И тут же из-под воды выметнулась трехметровая анаконда, пронзенная в двух местах длинными стрелами, и забилась в конвульсиях.

— Помогите втянуть, — сказал Кохои мне и брату, который стоял и широко улыбался.

— Что мы с ней сделаем? — спросил я, подтягивая ближе тушу змеи и пытаясь ухватить ее за хвост, чтобы перевалить в лодку. Шеннон стояла, открыв рот от удивления.
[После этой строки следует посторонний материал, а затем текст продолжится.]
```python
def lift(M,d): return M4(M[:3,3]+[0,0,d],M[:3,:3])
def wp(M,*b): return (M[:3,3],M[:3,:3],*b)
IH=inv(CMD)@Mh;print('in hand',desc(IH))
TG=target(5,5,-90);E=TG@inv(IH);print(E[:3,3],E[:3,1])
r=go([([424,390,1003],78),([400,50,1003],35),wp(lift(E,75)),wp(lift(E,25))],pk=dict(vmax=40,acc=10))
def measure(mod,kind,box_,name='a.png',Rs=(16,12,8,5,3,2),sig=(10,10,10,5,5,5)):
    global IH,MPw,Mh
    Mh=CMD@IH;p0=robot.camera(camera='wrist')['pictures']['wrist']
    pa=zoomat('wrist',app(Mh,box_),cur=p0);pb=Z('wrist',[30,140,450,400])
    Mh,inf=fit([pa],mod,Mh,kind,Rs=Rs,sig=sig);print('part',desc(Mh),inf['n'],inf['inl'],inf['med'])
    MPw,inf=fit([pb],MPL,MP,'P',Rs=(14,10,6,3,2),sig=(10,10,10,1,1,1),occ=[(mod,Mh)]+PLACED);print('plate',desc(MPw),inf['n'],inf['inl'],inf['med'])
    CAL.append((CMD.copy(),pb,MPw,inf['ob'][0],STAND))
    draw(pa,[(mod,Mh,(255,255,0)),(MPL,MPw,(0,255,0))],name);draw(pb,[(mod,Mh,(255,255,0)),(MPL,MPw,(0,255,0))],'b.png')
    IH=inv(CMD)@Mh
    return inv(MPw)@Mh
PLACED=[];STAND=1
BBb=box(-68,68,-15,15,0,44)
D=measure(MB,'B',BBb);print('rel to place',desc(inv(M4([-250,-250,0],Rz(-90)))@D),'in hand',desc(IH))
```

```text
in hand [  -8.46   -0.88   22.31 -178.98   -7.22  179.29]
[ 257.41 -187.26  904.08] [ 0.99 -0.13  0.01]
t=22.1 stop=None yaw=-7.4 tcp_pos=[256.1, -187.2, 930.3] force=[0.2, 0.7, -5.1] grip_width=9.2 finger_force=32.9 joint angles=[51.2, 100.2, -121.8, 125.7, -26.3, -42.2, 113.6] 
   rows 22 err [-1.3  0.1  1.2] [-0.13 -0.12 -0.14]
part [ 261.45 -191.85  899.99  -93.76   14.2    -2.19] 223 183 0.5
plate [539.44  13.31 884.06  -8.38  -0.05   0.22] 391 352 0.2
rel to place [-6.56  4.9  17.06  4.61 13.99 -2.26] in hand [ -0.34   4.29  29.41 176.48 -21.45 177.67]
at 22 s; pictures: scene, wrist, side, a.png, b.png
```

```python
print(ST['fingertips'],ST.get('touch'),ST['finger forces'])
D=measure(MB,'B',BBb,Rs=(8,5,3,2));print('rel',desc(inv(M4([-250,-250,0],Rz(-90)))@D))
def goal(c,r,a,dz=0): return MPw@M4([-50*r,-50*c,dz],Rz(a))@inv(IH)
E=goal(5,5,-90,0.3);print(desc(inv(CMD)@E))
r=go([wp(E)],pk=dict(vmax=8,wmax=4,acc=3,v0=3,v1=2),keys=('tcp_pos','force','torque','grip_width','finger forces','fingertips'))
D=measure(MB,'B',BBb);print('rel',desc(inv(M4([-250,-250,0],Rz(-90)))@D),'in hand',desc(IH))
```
Я знал, что пираха не едят змей, и поэтому не мог понять, зачем им везти с собой извивающуюся громадину.

— Привезем к нам, женщин попугаем, — ответил Кохои со смехом.

Мы отвезли тушу в селение. Когда мы уже причалили, я увидел, что змея снова зашевелилась, и стал колотить ее по голове веслом, чтобы прикончить наверняка, пока не сломал весло. Кохои и Поиои долго смеялись: ей же голову пробило стрелой, а он еще волнуется. Затем мы вытащили стрелы и положили мертвую змею в воду у самого берега — там, куда женщины ходили мыться.

— Вот испугаются! — смеялись Кохои и Поиои, поднимаясь бегом по берегу в селение.

Я пришвартовал лодку и снял мотор, а потом мы с Шеннон тоже поднялись к селению. Шеннон убежала вперед рассказать маме и брату с сестрой, что мы сегодня видели.

Попытка напугать женщин, однако, не удалась. Они видели, как мы привезли змею, и, как только мы покинули берег, они сбежали вниз, вытащили анаконду из воды и рассмеялись.

Подобные шутки срабатывают благодаря сильному чувству общности индейцев пираха. Они позволяют себе демонстрировать сарказм, устраивать розыгрыши вроде мертвой анаконды на пляже и тому подобное, потому что они тесно связаны узами доверия внутри общины (не абсолютного доверия, конечно, — ведь и у них случаются кражи и супружеские измены, — а доверия в том смысле, что каждый член племени понимает другого и уважает те же ценности).

И это чувство единения, xahaigi, зарождается в семье, между родителями и детьми, где индейцы усваивают эти ценности и родной язык. Семья — это центр общества пираха. В некотором смысле все соплеменники — братья, однако самая тесная родственная связь пролегает именно между родителями и детьми.